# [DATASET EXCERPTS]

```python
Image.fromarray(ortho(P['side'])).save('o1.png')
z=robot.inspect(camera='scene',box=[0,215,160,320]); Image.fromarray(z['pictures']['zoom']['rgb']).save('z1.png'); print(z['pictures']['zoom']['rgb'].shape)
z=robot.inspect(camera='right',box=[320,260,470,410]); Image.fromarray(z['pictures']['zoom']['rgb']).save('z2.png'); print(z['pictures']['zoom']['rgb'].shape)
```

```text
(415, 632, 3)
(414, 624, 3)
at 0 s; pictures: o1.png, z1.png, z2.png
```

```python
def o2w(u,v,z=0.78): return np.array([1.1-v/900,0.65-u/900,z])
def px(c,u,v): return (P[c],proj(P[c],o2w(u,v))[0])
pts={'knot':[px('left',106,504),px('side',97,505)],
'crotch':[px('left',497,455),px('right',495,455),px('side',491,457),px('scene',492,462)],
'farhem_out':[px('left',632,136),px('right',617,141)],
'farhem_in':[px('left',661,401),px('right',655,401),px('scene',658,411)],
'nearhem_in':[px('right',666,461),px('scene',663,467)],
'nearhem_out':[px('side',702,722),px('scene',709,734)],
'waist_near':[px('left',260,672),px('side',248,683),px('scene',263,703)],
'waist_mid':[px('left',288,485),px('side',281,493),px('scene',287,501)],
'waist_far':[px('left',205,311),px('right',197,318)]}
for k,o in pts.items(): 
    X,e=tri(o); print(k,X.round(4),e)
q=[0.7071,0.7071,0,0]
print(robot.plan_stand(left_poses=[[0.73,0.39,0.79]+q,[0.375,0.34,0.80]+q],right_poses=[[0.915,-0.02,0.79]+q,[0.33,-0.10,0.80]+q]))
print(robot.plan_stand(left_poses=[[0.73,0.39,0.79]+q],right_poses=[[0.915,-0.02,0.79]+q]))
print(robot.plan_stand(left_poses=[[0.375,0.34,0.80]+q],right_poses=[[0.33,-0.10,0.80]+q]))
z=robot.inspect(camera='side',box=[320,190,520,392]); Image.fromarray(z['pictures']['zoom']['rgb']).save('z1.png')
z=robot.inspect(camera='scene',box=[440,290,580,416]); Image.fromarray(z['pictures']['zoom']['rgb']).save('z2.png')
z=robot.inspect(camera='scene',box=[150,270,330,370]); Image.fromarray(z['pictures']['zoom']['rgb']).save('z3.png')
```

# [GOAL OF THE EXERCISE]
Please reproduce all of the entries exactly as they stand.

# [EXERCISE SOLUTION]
```python
Image.fromarray(ortho(P['side'])).save('o1.png')
z=robot.inspect(camera='scene',box=[0,215,160,320]); Image.fromarray(z['pictures']['zoom']['rgb']).save('z1.png'); print(z['pictures']['zoom']['rgb'].shape)
z=robot.inspect(camera='right',box=[320,260,470,410]); Image.fromarray(z['pictures']['zoom']['rgb']).save('z2.png'); print(z['pictures']['zoom']['rgb'].shape)
```

```text
(415, 632, 3)
(414, 624, 3)
at 0 s; pictures: o1.png, z1.png, z2.png
```

```python
def o2w(u,v,z=0.78): return np.array([1.1-v/900,0.65-u/900,z])
def px(c,u,v): return (P[c],proj(P[c],o2w(u,v))[0])
pts={'knot':[px('left',106,504),px('side',97,505)],
'crotch':[px('left',497,455),px('right',495,455),px('side',491,457),px('scene',492,462)],
'farhem_out':[px('left',632,136),px('right',617,141)],
'farhem_in':[px('left',661,401),px('right',655,401),px('scene',658,411)],
'nearhem_in':[px('right',666,461),px('scene',663,467)],
'nearhem_out':[px('side',702,722),px('scene',709,734)],
'waist_near':[px('left',260,672),px('side',248,683),px('scene',263,703)],
'waist_mid':[px('left',288,485),px('side',281,493),px('scene',287,501)],
'waist_far':[px('left',205,311),px('right',197,318)]}
for k,o in pts.items(): 
    X,e=tri(o); print(k,X.round(4),e)
q=[0.7071,0.7071,0,0]
print(robot.plan_stand(left_poses=[[0.73,0.39,0.79]+q,[0.375,0.34,0.80]+q],right_poses=[[0.915,-0.02,0.79]+q,[0.33,-0.10,0.80]+q]))
print(robot.plan_stand(left_poses=[[0.73,0.39,0.79]+q],right_poses=[[0.915,-0.02,0.79]+q]))
print(robot.plan_stand(left_poses=[[0.375,0.34,0.80]+q],right_poses=[[0.33,-0.10,0.80]+q]))
z=robot.inspect(camera='side',box=[320,190,520,392]); Image.fromarray(z['pictures']['zoom']['rgb']).save('z1.png')
z=robot.inspect(camera='scene',box=[440,290,580,416]); Image.fromarray(z['pictures']['zoom']['rgb']).save('z2.png')
z=robot.inspect(camera='scene',box=[150,270,330,370]); Image.fromarray(z['pictures']['zoom']['rgb']).save('z3.png')
```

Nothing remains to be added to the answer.